Sweet Potato Casserole with Marshmallows & Pecans
- I can't imagine Thanksgiving without this classic side. I add both marshmallows and a sweet oat-nut topping, which gives the dish a perfect crunch.
Go to David's Recipe Item Page for the full list of items that David has used in his recipes.
- Potato Filling:
- 6 lbs (about 12 medium-sized) sweet potatoes
- 6 Tbsp butter
- 1-1/2 tsp salt
- 3/4 tsp black pepper
- 3/4 cup heavy cream
- 3 eggs, lightly beaten
- 1-1/2 cups mini marshmallows
- 1/2 cup flour
- 1/2 cup rolled oats
- 1/2 cup light brown sugar
- 1/2 cup chopped pecans
- 1-1/4 tsp ground cinnamon
- 1/4 tsp ground nutmeg
- 1/2 tsp salt
- 5 Tbsp unsalted butter, cubed and cold
- Preheat the oven to 350°F.
- Place the potatoes in a baking dish and cover with aluminum foil. Bake until you can smoothly insert a toothpick into each potato, about 1-1/2 hours. Remove the foil and let the potatoes cool for about 30 minutes.

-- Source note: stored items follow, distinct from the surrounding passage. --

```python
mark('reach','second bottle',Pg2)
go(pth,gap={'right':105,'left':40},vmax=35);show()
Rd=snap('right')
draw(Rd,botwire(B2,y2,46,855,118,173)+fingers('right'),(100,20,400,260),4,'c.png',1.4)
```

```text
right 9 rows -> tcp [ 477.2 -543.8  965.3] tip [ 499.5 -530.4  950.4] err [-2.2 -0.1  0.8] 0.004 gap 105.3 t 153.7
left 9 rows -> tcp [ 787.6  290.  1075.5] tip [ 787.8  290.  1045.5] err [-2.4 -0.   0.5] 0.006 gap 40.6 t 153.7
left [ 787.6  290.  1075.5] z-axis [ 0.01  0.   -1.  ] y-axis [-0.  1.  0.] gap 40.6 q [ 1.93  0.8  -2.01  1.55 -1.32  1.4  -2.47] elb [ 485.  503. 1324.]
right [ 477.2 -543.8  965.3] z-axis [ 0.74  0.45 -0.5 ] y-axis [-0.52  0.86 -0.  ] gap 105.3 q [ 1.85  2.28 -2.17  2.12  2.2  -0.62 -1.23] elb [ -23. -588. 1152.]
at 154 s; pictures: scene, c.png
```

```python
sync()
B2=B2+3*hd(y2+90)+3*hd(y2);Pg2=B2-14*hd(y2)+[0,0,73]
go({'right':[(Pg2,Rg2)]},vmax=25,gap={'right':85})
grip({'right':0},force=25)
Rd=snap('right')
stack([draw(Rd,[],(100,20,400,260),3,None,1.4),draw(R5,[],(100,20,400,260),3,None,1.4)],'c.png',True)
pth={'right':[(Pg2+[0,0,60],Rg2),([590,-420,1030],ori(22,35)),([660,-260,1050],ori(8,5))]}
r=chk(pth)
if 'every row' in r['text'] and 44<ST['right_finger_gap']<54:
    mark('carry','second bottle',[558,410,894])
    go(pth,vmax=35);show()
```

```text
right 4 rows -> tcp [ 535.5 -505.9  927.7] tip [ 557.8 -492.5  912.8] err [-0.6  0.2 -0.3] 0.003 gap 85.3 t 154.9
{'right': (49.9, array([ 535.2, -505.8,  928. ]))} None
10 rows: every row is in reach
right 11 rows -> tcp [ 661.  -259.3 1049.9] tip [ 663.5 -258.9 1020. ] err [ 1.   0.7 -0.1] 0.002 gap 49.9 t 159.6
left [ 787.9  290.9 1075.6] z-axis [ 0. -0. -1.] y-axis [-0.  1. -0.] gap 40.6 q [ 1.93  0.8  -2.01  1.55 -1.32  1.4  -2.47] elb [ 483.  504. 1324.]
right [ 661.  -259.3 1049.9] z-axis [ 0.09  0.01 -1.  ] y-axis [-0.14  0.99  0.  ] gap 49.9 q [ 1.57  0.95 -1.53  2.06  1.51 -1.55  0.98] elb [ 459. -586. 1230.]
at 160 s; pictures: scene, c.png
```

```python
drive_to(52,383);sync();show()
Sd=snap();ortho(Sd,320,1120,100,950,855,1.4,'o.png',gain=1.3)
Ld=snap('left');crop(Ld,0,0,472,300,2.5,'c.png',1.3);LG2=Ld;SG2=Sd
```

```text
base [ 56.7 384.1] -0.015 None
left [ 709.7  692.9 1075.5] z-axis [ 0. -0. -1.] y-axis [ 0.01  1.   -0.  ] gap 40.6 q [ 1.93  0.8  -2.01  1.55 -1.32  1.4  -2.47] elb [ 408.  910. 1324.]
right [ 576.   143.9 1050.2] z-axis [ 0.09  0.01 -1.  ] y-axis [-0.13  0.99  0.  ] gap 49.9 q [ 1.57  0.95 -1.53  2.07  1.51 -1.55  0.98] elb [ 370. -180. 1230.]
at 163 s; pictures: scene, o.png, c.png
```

- After the potatoes have cooled, remove the skins and place the flesh in a food processor. Add the butter, salt, pepper, heavy cream, and eggs. Process until smooth. Spread the mixture into a 9" x 13" casserole dish. Sprinkle marshmallows over the surface.
- For the topping, combine the flour, oats, brown sugar, pecans, cinnamon, nutmeg, and salt in a medium-sized bowl. Cut the butter into mixture until crumbly. Sprinkle the topping over the marshmallows and sweet potatoes. Bake for 50–55 minutes, or until the topping is golden brown.